Je ne suis pas un initié, loin de là... Je ne prétends pas à appartenir à une frange franc-maçonnique de la pensée mélomane. Je ne suis pas un fondamentaliste musical, un traditionaliste sectaire aux querelles de clocher affirmées. Je ne suis pas un témoin de Jehovah de la note parfaite qui s’inscrit contre le blasphème face aux préceptes de la chose Pop... Le mot "Hype" n’a pas de sens pour moi et je ne suis pas de ces barbus folkeux ni de ces types déguisés en pantalons slim comme des uniformes que l’on porte. Je ne pense pas forcément que le vinyle c’est quand même mieux que le CD, un 33 tours rentre mal dans un autoradio.... Le Mp3 ne me fait pas rugir de douleur. Je ne suis pas de ceux qui prônent la culture, sa culture, sa propre culture comme une posture sociale, comme une source de pouvoir face à ceux qui ne savent pas, comme une source d’exclusion. Je n’aime pas ces postures Indie de cercle fermé, de microcosme parfois suffisant. Je ne prétends pas à être de ceux qui considèrent ce qui est de bon goût ou non... Ce qui m’intéresse, c’est la Musique qu’elle ait des volontés mercantiles ou non... Comme beaucoup d’entre vous, j’ai ces petits groupes confidentiels que je chéris mais que je ne conserve pas comme des secrets face à la multitude médiocre.... Quand quelque chose est beau, il faut le partager... Quid D’Anywhen, d’Imagho, des Blue Nile, de The Apartments ?
Pourtant, quand je lance "Ghost To Be", le premier titre ouvrant le nouveau projet d’Overseas, la tentation me gagne de tomber dans ces travers que je viens de critiquer. Qui parmi les moins de 20 ans se souvient de Bedhead, de The New Year, de Pedro The Lion ? Ces groupes marqués 90’s dans l’inconscient collectif Indie... Et pourtant, parmi nous, ceux qui les connaissent reviennent souvent à cette Pop noisy et mélancolique. Overseas, c’est un peu "Le super groupe pour initiés"... Excusez du peu, David Bazan de feu et regretté Pedro The Lion, Will Johnson et les frères Kadane de Bedhead/The New Year... Vous prenez un peu de l’univers de chacun des quatre, vous mélangez et vous obtenez dix chansons sans fioritures ni scories, sans effet inutile, dix compositions souvent bouleversantes....
D’ailleurs, en parlant d’émotion, il serait temps de réévaluer la carrière solo de David Bazan à bien des égards exemplaire et dont on sent tout l’apport dans ce nouveau projet. Il parvient à additionner une certaine combativité lucide à l’univers habituellement plombé des frères Kadane comme sur le clair-obscur "Redback Strike" ou une même envie de rejet de la torpeur dans "Old Love"

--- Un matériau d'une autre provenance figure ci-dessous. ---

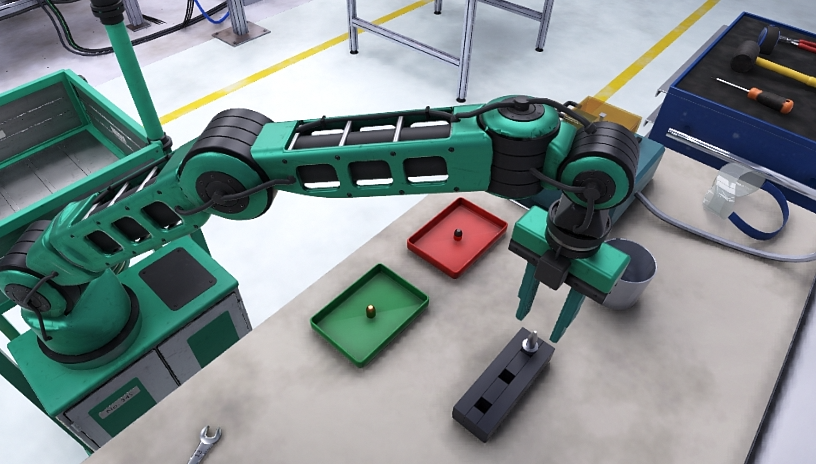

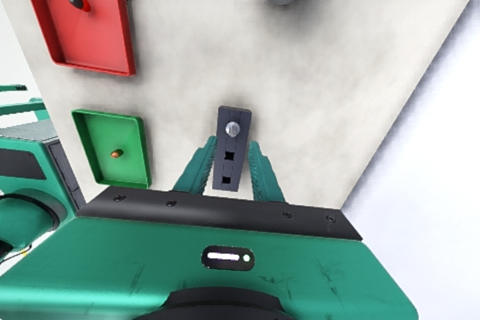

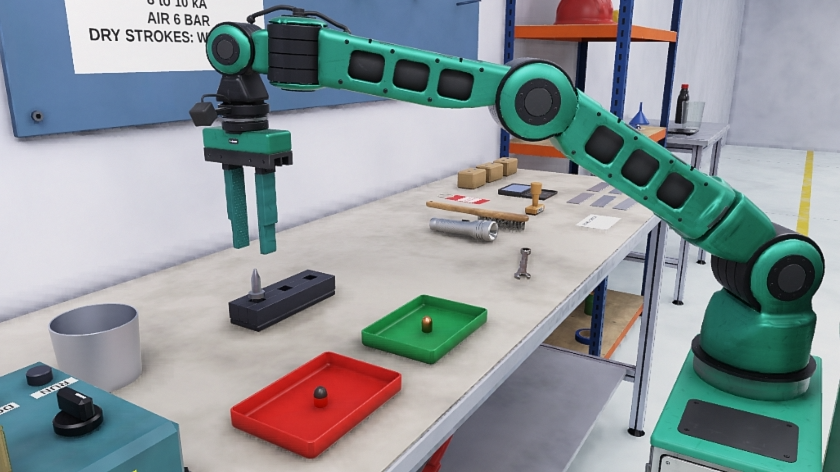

Dans tous les albums de The New Year, il y a toujours ces constats frontaux d’echec d’élévation de soi comme le très beau "MMV" sur le dernier album du groupe en 2008,comme la volonté d’un effacement de soi, thématique qui retrouve une résonance dans "Help".
"i don’t need your simpathy no memory..."
"Lights Are Gonna Fall" surprend par ses aspects presque positifs et ce piano doux quand "Here (Wish You Were)" s’égare dans l’annonce d’une tempête prête à gronder. Avec "The Sound Of Giving Way", vous retrouverez la juvénilité puérile de votre adolescence avec ce titre idéal pour de l’air guitar classieux... Vous martèlerez sur vos fûts imaginaires en vous disant quel p....n de batteur subtile il est le père Kadane... Un des grands titres de cet album, tubesque dans un monde idéal où les Christophe Mae et autres affreux seraient d’obscurs artistes underground et miséreux.
"Down Below" convoque les cadavres embaumés de Bedhead avec ce son rêche et métallique.
"I’ll show my body to millions I’ll face my feelings alone"
"Come With The Frame" ou comment allier l’impudeur avec l’urgence de se révéler. "All Your Own" conclue en élégie ce premier album d’Overseas. Nous ne savons pas s’il y aura un nouvel album de The New Year, si les frères Kadane referont leur apparition avec leur Slowcore qui n’a rien à envier à Low, nous ne savons pas non plus si nous aurons des nouvelles de David Bazan ou de Will Johnson... Ce que nous savons par contre, ce dont nous sommes sûrs, c’est que nous ne le garderons pas pour nous ce disque d’Overseas, que nous le partagerons car la Musique finalement, ce n’est rien de plus que les relations humaines décodées et mises en notes harmonieuses.